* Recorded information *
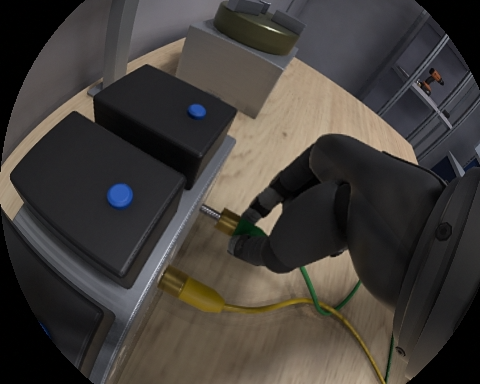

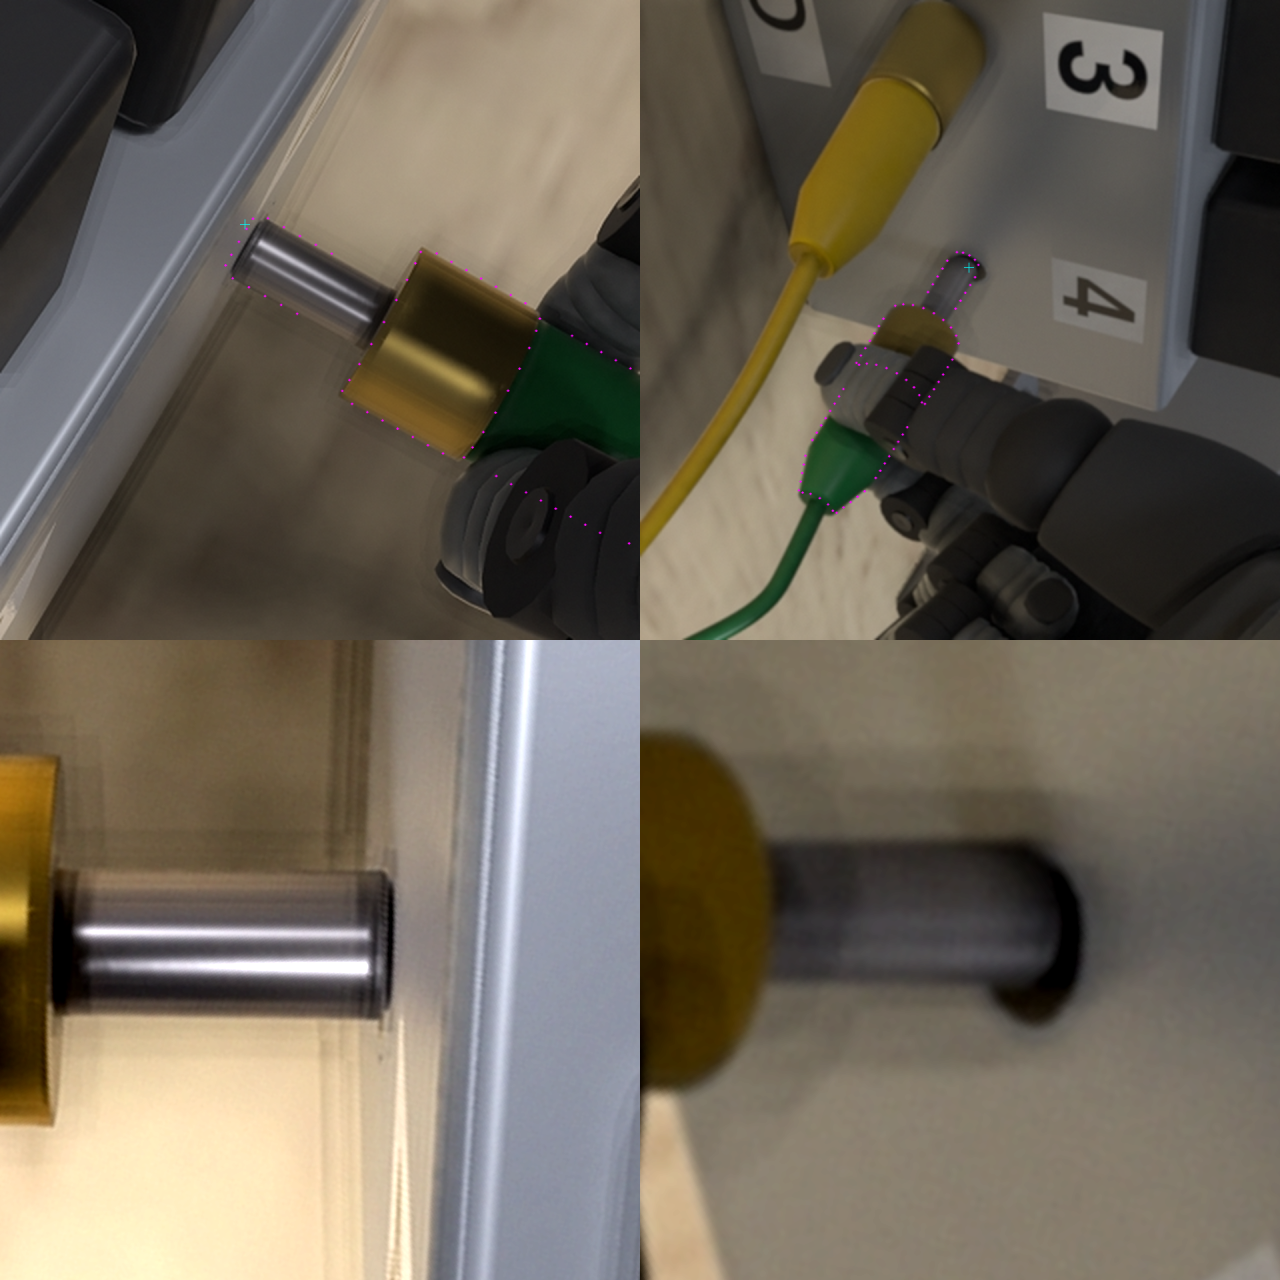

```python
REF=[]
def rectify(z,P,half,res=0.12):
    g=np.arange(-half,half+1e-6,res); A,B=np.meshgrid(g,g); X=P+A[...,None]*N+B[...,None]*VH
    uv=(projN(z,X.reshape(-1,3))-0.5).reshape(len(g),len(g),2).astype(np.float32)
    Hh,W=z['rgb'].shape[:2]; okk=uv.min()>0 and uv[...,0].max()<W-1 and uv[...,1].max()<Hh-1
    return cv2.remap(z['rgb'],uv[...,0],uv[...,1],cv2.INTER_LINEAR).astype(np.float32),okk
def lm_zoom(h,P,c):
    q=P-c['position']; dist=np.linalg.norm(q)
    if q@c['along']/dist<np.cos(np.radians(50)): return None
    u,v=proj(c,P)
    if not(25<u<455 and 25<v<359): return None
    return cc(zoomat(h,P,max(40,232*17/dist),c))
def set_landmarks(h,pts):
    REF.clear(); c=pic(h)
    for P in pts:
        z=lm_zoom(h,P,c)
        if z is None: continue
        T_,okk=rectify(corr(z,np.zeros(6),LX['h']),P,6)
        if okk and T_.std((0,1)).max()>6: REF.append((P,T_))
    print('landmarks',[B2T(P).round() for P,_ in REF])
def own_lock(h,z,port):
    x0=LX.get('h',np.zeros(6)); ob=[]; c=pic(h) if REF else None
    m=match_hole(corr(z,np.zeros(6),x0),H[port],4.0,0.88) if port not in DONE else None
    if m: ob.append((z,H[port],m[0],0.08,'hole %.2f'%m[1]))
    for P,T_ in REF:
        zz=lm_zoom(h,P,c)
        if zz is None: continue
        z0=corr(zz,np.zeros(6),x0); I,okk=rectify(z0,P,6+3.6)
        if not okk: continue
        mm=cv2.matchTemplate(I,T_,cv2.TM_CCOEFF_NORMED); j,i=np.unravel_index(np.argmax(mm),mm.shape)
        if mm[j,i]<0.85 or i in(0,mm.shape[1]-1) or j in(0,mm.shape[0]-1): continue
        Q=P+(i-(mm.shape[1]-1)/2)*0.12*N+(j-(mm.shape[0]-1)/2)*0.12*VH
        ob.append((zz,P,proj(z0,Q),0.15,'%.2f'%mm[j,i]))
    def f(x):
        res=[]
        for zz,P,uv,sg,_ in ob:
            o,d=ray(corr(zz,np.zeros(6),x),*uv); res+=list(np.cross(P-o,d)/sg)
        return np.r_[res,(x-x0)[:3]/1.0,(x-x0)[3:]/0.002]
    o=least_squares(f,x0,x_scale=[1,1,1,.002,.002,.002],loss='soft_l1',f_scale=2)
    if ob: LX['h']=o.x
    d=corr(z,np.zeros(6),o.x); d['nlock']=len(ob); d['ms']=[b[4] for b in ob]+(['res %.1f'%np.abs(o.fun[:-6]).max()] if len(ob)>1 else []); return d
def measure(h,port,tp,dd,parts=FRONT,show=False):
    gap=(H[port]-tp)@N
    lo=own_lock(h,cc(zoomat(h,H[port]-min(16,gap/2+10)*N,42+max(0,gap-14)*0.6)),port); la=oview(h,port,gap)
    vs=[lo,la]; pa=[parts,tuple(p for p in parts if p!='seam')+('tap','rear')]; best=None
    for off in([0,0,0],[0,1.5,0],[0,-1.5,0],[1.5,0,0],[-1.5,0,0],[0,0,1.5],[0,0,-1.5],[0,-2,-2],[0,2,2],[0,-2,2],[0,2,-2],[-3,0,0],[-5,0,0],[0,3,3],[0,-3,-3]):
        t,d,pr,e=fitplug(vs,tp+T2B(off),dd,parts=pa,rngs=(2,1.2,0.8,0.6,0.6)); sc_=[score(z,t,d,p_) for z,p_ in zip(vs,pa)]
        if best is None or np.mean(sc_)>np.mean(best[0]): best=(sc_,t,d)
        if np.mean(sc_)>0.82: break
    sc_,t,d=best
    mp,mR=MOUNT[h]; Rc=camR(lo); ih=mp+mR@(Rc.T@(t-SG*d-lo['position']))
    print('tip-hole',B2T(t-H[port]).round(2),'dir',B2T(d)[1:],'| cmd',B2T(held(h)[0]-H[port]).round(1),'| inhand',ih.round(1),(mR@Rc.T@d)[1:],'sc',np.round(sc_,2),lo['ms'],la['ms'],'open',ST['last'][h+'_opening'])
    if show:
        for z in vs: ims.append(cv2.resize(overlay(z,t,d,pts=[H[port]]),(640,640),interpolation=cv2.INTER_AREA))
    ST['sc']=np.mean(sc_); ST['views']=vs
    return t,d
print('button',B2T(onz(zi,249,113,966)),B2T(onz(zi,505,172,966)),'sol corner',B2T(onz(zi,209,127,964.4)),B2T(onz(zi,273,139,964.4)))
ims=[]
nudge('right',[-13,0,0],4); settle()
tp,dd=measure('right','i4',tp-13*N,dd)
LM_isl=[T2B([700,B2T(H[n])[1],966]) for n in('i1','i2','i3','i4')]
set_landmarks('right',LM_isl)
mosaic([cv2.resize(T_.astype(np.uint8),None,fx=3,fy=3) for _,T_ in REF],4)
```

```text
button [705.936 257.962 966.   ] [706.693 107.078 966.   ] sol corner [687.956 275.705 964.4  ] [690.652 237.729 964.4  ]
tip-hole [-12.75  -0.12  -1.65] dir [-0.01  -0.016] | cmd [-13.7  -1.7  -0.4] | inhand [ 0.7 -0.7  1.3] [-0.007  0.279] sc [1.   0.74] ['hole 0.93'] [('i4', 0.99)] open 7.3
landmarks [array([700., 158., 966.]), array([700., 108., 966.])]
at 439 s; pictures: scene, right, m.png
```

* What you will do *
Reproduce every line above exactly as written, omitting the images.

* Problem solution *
```python
REF=[]
def rectify(z,P,half,res=0.12):
    g=np.arange(-half,half+1e-6,res); A,B=np.meshgrid(g,g); X=P+A[...,None]*N+B[...,None]*VH
    uv=(projN(z,X.reshape(-1,3))-0.5).reshape(len(g),len(g),2).astype(np.float32)
    Hh,W=z['rgb'].shape[:2]; okk=uv.min()>0 and uv[...,0].max()<W-1 and uv[...,1].max()<Hh-1
    return cv2.remap(z['rgb'],uv[...,0],uv[...,1],cv2.INTER_LINEAR).astype(np.float32),okk
def lm_zoom(h,P,c):
    q=P-c['position']; dist=np.linalg.norm(q)
    if q@c['along']/dist<np.cos(np.radians(50)): return None
    u,v=proj(c,P)
    if not(25<u<455 and 25<v<359): return None
    return cc(zoomat(h,P,max(40,232*17/dist),c))
def set_landmarks(h,pts):
    REF.clear(); c=pic(h)
    for P in pts:
        z=lm_zoom(h,P,c)
        if z is None: continue
        T_,okk=rectify(corr(z,np.zeros(6),LX['h']),P,6)
        if okk and T_.std((0,1)).max()>6: REF.append((P,T_))
    print('landmarks',[B2T(P).round() for P,_ in REF])
def own_lock(h,z,port):
    x0=LX.get('h',np.zeros(6)); ob=[]; c=pic(h) if REF else None
    m=match_hole(corr(z,np.zeros(6),x0),H[port],4.0,0.88) if port not in DONE else None
    if m: ob.append((z,H[port],m[0],0.08,'hole %.2f'%m[1]))
    for P,T_ in REF:
        zz=lm_zoom(h,P,c)
        if zz is None: continue
        z0=corr(zz,np.zeros(6),x0); I,okk=rectify(z0,P,6+3.6)
        if not okk: continue
        mm=cv2.matchTemplate(I,T_,cv2.TM_CCOEFF_NORMED); j,i=np.unravel_index(np.argmax(mm),mm.shape)
        if mm[j,i]<0.85 or i in(0,mm.shape[1]-1) or j in(0,mm.shape[0]-1): continue
        Q=P+(i-(mm.shape[1]-1)/2)*0.12*N+(j-(mm.shape[0]-1)/2)*0.12*VH
        ob.append((zz,P,proj(z0,Q),0.15,'%.2f'%mm[j,i]))
    def f(x):
        res=[]
        for zz,P,uv,sg,_ in ob:
            o,d=ray(corr(zz,np.zeros(6),x),*uv); res+=list(np.cross(P-o,d)/sg)
        return np.r_[res,(x-x0)[:3]/1.0,(x-x0)[3:]/0.002]
    o=least_squares(f,x0,x_scale=[1,1,1,.002,.002,.002],loss='soft_l1',f_scale=2)
    if ob: LX['h']=o.x
    d=corr(z,np.zeros(6),o.x); d['nlock']=len(ob); d['ms']=[b[4] for b in ob]+(['res %.1f'%np.abs(o.fun[:-6]).max()] if len(ob)>1 else []); return d
def measure(h,port,tp,dd,parts=FRONT,show=False):
    gap=(H[port]-tp)@N
    lo=own_lock(h,cc(zoomat(h,H[port]-min(16,gap/2+10)*N,42+max(0,gap-14)*0.6)),port); la=oview(h,port,gap)
    vs=[lo,la]; pa=[parts,tuple(p for p in parts if p!='seam')+('tap','rear')]; best=None
    for off in([0,0,0],[0,1.5,0],[0,-1.5,0],[1.5,0,0],[-1.5,0,0],[0,0,1.5],[0,0,-1.5],[0,-2,-2],[0,2,2],[0,-2,2],[0,2,-2],[-3,0,0],[-5,0,0],[0,3,3],[0,-3,-3]):
        t,d,pr,e=fitplug(vs,tp+T2B(off),dd,parts=pa,rngs=(2,1.2,0.8,0.6,0.6)); sc_=[score(z,t,d,p_) for z,p_ in zip(vs,pa)]
        if best is None or np.mean(sc_)>np.mean(best[0]): best=(sc_,t,d)
        if np.mean(sc_)>0.82: break
    sc_,t,d=best
    mp,mR=MOUNT[h]; Rc=camR(lo); ih=mp+mR@(Rc.T@(t-SG*d-lo['position']))
    print('tip-hole',B2T(t-H[port]).round(2),'dir',B2T(d)[1:],'| cmd',B2T(held(h)[0]-H[port]).round(1),'| inhand',ih.round(1),(mR@Rc.T@d)[1:],'sc',np.round(sc_,2),lo['ms'],la['ms'],'open',ST['last'][h+'_opening'])
    if show:
        for z in vs: ims.append(cv2.resize(overlay(z,t,d,pts=[H[port]]),(640,640),interpolation=cv2.INTER_AREA))
    ST['sc']=np.mean(sc_); ST['views']=vs
    return t,d
print('button',B2T(onz(zi,249,113,966)),B2T(onz(zi,505,172,966)),'sol corner',B2T(onz(zi,209,127,964.4)),B2T(onz(zi,273,139,964.4)))
ims=[]
nudge('right',[-13,0,0],4); settle()
tp,dd=measure('right','i4',tp-13*N,dd)
LM_isl=[T2B([700,B2T(H[n])[1],966]) for n in('i1','i2','i3','i4')]
set_landmarks('right',LM_isl)
mosaic([cv2.resize(T_.astype(np.uint8),None,fx=3,fy=3) for _,T_ in REF],4)
```

```text
button [705.936 257.962 966.   ] [706.693 107.078 966.   ] sol corner [687.956 275.705 964.4  ] [690.652 237.729 964.4  ]
tip-hole [-12.75  -0.12  -1.65] dir [-0.01  -0.016] | cmd [-13.7  -1.7  -0.4] | inhand [ 0.7 -0.7  1.3] [-0.007  0.279] sc [1.   0.74] ['hole 0.93'] [('i4', 0.99)] open 7.3
landmarks [array([700., 158., 966.]), array([700., 108., 966.])]
at 439 s; pictures: scene, right, m.png
```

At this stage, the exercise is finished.